Urban Dilemma: Elect Or Appoint Members Of the School Board?
| BOSTON
Jean McGuire once flew fighter aircraft in training missions during World War II. But she didn't see combat until she was elected to Boston's school board in the 1980s.
"One member was going to duke it out with another member over some issue," says the former school board official. Even though the meetings could be divisive, Ms. McGuire says an elected school board - rather than an appointed one - is a basic democratic right and ensures that citizens have a say in how their schools are run. This November, she hopes Bostonians will vote to bring back an elected school board.
The Hub, like a handful of other cities, has abandoned elective representation on its school board. Fed up with school-board infighting over curriculum, resources, and race, the Massachusetts legislature five years ago handed full control of the nation's oldest public school system to Boston's mayor. Now this decision has come up for citizen approval, and early polls show strong support for a return to an elected board.
The debate here over the controversial ballot initiative raises the same question that vexes many other big cities: What's the best way to attract competent people to run troubled urban schools - through the personnel office or through the ballot box?
While the vast majority of the nation's public schools are run by elected officials, a growing number of cities are joining Boston in adopting an appointed school board system. In Baltimore, Chicago, Cleveland, Philadelphia, and Providence, R.I., city leaders say they need more control over school policy and budgets to keep schools running.
"Maybe some of you weren't around to witness the spectacle of an elected school board," Boston Mayor Thomas Menino said at a recent breakfast meeting with local businessmen. "Consider yourself lucky.
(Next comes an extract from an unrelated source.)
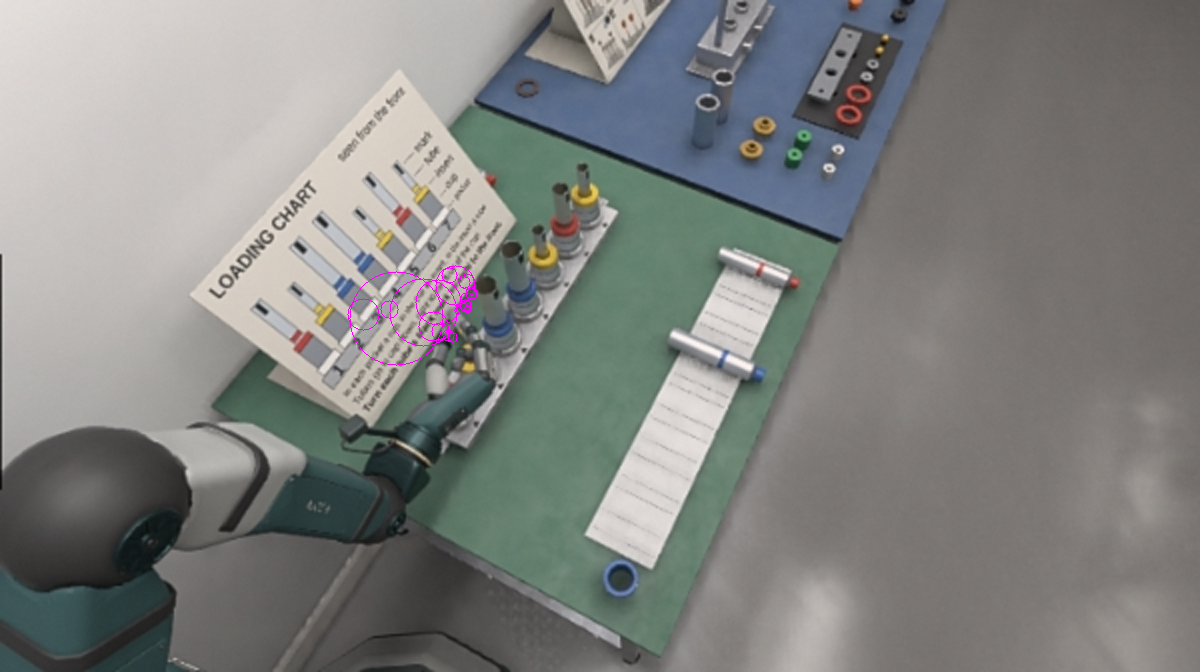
Their behavior provided me with some of my most colorful memories."
Accomplishments of the mayor's appointed school board read like a laundry list of education reforms: The board hired a tough new superintendent with a reputation for school improvement. It negotiated a four-year contract with the teacher's union to avoid yearly strikes. It encouraged parent-teacher councils to influence policy in each school. It set new high standards in reading, math, and science. And it has offered balanced budgets four years in a row.
Appointed board members "tend to look at the broader issues and tend not to get into turf-like issues," says Michael Contompasis, headmaster of the prestigious Boston Latin School. "They're apolitical, although one could argue that nothing in this city is apolitical."
Even some former critics have converted to the appointed cause.
"The fact that we had to run [for re-election] every two years made people more conscious of getting press time" than of making the schools better, says Jean Sullivan McKeigue, a former elected board member. "There was no focused effort to improve the system."
Yet some experts say there's no evidence that an appointed school board is inherently better than an elected one. Most of the local school districts in Virginia, they note, abandoned an appointed system last year and have switched to elected school boards.
"Consensus certainly helps in getting things done, and the only way to guarantee consensus is to only name like-minded people" to the school board, says Michael Casserly, executive director of the Council of Great City Schools in Washington. "But an elected board can create the same unified stance. It depends on who is on the board more than how they got there."
For their part, Boston proponents of an elected school board call Question 2 nothing less than a defense of representative democracy. They say voters, and minorities in particular, must have a say in how their tax dollars are spent.
"I'm confident that the electorate is sophisticated enough to choose the best people," says Gareth Saunders, a Boston city council member and proponent of an elected board. "I don't want to delegate that power to a third party, who in this case is the mayor."
To Mr. Saunders, the hurly burly of past school board meetings is part of "the beauty of democracy. You take the good, the bad, and the ugly. But seriously, you're condemning the present system on past board members. There's a new crop of talent in Boston," and voters should have the opportunity to put them into power.
But Mr. Casserly says that changing to an elected board now would prove disruptive. "The Boston appointed board has done particularly well, and if you've got a good board, the last thing you want to do is get rid of it," he says. "They're hard to find."